The Japanese electronics maker said Wednesday it will purchase another 20 percent stake from U.S.-based Shaw Group for $1.6 billion, raising Toshiba's ownership to 87 percent. Shaw paid $1.08 billion for its share of Westinghouse in 2006.

The deal with Shaw was announced in September 2011.

About 10 percent of Westinghouse is owned by Kazatamprom, a state-owned uranium company in Kazakhstan, which acquired its stake from Toshiba in 2007. Another Japanese company, Ishikawajima-Harima Heavy Industries Co., a heavy-machine maker, owns a 3 percent share of Westinghouse, which it acquired for about $160 million in 2006.

Westinghouse is under contract to supply four nuclear reactors in the United States and four in China, and is talking with potential partners to expand its business.
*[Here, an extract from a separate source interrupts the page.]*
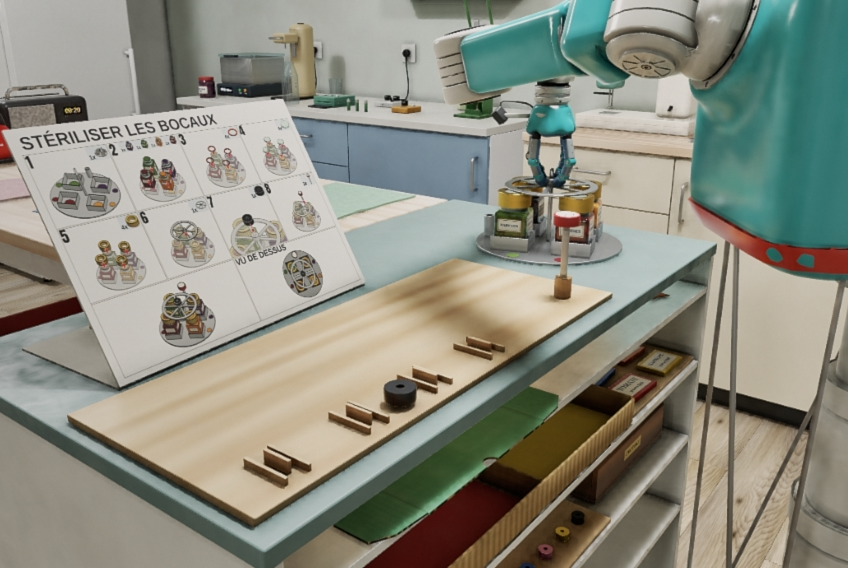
Westinghouse designed 62 of the 104 nuclear reactors in the United States and roughly 45 percent of the world's 440 nuclear reactors. The company employs about 14,000 people, including about 6,000 in Western Pennsylvania, mostly at its headquarters in Cranberry.

Toshiba acquired control of Westinghouse in 2006 from British Nuclear Fuels plc in a $4.2 billion deal. BNFL acquired Westinghouse in 1999 for $1.2 billion from CBS Corp.

Public worries about atomic energy surged in Japan after the tsunami last year set off multiple meltdowns at Fukushima Daiichi nuclear power plant.

None of those reactors were supplied by Westinghouse.

All of Japan's reactors were put offline, but two were brought back earlier this year. The Japanese government is targeting a phase-out of nuclear power by 2040.

The Associated Press contributed to this report.